Asked by: Patrick Grady (Scottish National Party - Glasgow North)

Question to the Department for Work and Pensions:

To ask the Secretary of State for Work and Pensions, what assessment he has made of the potential merits of establishing an ex gratia payment scheme to make sure that all families receive the same amount of Bereavement Support Payment as they would have done if they had been married or in a civil partnership.

Answered by Mims Davies - Parliamentary Under-Secretary (Department for Work and Pensions)

The draft Remedial Order proposes to extend Widowed Parents Allowance and Bereavement Support Payment to cohabitees who have entitlement on, or from, 30th August 2018.

It is not routine for Social Security changes to be made retrospectively and we consider that the 30 August 2018 to be a logical and fair start date. This was the date that the incompatibility for Widowed Parents Allowance was accepted as final in the Supreme Court. To use an earlier start date would bring administrative complexity and costs to the taxpayer. Equally, it would not be appropriate to set up an ex-gratia scheme.


Written Question
Carer's Allowance
Friday 2nd December 2022

Asked by: Patrick Grady (Scottish National Party - Glasgow North)

Question to the Department for Work and Pensions:

To ask the Secretary of State for Work and Pensions, what assessment he has made of the potential merits of increasing the weekly earning limits for Carers Allowance.

Answered by Tom Pursglove - Minister of State (Minister for Legal Migration and Delivery)

Many carers who are receiving Carer’s Allowance are also in households receiving Universal Credit, whose structure of tapers and work allowances (where applicable) effectively takes precedence over the earnings rules in Carer’s Allowance for these carers. This helps ensure that, if they wish to work, carers on the lowest incomes are better off doing so. There is, however, no requirement for those caring for 35 hours or more a week to undertake work search whilst receiving Universal Credit. In work or out of work, these carers may also receive the Universal Credit Carer Element, worth around an additional £2,000 a year.

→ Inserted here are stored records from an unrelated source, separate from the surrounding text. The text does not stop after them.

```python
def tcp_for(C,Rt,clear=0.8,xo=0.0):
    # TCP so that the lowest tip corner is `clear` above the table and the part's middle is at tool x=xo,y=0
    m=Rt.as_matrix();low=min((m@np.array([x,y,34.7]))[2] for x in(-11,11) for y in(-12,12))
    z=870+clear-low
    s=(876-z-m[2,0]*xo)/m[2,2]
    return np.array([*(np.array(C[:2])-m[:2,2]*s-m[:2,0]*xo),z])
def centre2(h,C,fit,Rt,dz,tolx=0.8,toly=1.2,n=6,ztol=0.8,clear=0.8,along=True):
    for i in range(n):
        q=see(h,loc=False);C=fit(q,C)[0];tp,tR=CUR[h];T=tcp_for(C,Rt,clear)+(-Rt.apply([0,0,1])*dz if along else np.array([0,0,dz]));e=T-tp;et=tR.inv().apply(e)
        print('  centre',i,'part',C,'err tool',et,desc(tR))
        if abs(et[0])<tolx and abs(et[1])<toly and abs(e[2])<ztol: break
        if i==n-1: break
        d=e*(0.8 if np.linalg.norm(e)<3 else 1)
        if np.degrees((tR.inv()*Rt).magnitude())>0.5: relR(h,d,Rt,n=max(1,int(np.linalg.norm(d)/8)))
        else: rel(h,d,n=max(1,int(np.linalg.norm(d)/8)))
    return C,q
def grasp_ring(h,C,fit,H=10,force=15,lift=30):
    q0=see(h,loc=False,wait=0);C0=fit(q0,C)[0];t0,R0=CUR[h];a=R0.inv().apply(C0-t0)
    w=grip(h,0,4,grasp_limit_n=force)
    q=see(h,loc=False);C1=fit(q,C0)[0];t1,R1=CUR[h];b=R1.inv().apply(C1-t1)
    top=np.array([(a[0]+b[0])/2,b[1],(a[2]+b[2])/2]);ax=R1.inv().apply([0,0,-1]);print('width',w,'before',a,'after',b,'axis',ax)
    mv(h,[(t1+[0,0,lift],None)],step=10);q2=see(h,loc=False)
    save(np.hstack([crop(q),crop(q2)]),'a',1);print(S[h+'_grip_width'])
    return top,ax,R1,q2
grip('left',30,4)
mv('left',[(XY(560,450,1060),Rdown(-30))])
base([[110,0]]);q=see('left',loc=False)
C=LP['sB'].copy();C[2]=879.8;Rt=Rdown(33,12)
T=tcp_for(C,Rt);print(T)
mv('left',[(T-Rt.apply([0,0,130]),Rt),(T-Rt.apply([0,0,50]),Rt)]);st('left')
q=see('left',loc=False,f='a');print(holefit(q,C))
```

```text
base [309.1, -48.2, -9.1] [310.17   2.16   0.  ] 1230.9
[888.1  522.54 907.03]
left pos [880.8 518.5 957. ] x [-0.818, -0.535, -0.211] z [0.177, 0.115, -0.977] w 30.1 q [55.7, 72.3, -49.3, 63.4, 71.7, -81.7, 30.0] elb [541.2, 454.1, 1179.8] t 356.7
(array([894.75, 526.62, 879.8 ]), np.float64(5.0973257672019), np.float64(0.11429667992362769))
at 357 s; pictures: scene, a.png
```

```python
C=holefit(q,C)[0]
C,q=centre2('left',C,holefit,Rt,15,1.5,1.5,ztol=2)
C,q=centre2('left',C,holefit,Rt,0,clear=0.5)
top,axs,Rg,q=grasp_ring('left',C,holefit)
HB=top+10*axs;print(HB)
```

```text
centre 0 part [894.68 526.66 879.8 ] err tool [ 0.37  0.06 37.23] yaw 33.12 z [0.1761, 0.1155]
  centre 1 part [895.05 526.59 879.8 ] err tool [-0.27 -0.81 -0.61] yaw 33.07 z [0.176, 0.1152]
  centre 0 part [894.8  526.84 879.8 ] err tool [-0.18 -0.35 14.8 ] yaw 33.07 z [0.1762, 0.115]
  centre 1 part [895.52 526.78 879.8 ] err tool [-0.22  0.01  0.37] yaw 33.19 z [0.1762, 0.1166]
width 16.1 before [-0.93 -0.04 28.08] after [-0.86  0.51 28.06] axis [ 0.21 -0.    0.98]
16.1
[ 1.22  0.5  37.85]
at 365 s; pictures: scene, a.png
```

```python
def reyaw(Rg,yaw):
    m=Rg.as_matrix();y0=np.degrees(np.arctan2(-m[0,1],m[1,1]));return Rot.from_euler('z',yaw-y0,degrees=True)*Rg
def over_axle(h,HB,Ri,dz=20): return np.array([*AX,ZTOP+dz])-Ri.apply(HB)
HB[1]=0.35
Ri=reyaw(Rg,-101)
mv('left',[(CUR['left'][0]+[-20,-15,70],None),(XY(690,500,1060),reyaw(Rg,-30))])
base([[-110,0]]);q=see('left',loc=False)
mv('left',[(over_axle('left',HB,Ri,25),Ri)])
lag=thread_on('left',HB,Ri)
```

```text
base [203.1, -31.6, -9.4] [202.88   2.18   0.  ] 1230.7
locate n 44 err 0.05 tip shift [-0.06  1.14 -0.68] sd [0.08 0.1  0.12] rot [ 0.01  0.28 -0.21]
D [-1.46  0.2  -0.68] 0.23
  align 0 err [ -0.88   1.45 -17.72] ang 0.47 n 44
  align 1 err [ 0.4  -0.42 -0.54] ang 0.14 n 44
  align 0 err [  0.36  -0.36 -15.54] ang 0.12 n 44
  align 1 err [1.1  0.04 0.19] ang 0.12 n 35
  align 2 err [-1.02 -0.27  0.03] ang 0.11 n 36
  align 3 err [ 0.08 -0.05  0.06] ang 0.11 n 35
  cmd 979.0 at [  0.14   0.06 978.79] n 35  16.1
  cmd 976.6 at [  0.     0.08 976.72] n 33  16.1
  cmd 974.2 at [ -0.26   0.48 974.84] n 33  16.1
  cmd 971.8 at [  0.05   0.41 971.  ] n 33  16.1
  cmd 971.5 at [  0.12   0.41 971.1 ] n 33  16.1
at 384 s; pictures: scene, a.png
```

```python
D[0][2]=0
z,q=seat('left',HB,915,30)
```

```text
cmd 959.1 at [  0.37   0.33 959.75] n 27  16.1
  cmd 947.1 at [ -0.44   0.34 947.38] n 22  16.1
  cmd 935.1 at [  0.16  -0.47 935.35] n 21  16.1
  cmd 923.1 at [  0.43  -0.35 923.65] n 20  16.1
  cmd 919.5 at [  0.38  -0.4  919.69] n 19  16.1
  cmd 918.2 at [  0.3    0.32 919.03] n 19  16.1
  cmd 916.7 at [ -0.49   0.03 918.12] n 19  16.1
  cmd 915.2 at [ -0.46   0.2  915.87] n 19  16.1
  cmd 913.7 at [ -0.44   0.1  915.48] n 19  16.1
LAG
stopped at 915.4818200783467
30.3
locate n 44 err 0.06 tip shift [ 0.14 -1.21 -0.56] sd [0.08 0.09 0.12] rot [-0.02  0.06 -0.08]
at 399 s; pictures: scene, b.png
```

Some carers may not be able to receive Universal Credit, for example due to their levels of household capital or income. These carers may only be receiving Carer’s Allowance. This is not means-tested and not based on National Insurance contributions. It has an earnings limit which permits carers to undertake some part-time work if they are able to do so. This recognises the benefits of staying in touch with the workplace, including greater financial independence and social interaction.

We know that some carers who are above Universal Credit thresholds are keen to maintain contact with the labour market, so we want to encourage carers in this position to combine some paid work with their caring duties wherever possible. That is why we regularly increase the earnings limit when it is warranted and affordable. The Carer’s Allowance earnings limit is currently £132 a week. Subject to Parliamentary approval, this will increase to £139 a week from April 2023. This will mean that the earnings limit will have increased by over one third since 2010.

It should be noted that Carer’s Allowance is devolved to the Scottish Parliament. While the Scottish Government builds its capacity to replace it with Scottish Carer’s Assistance, DWP Ministers have agreed that DWP will administer Carer’s Allowance on behalf of the Scottish Ministers under an agency agreement. For as long as that agreement is in place, the Scottish Ministers need to ensure that Carer’s Allowance rules and rates in Scotland maintains legislative parity with Carer’s Allowance in England and Wales.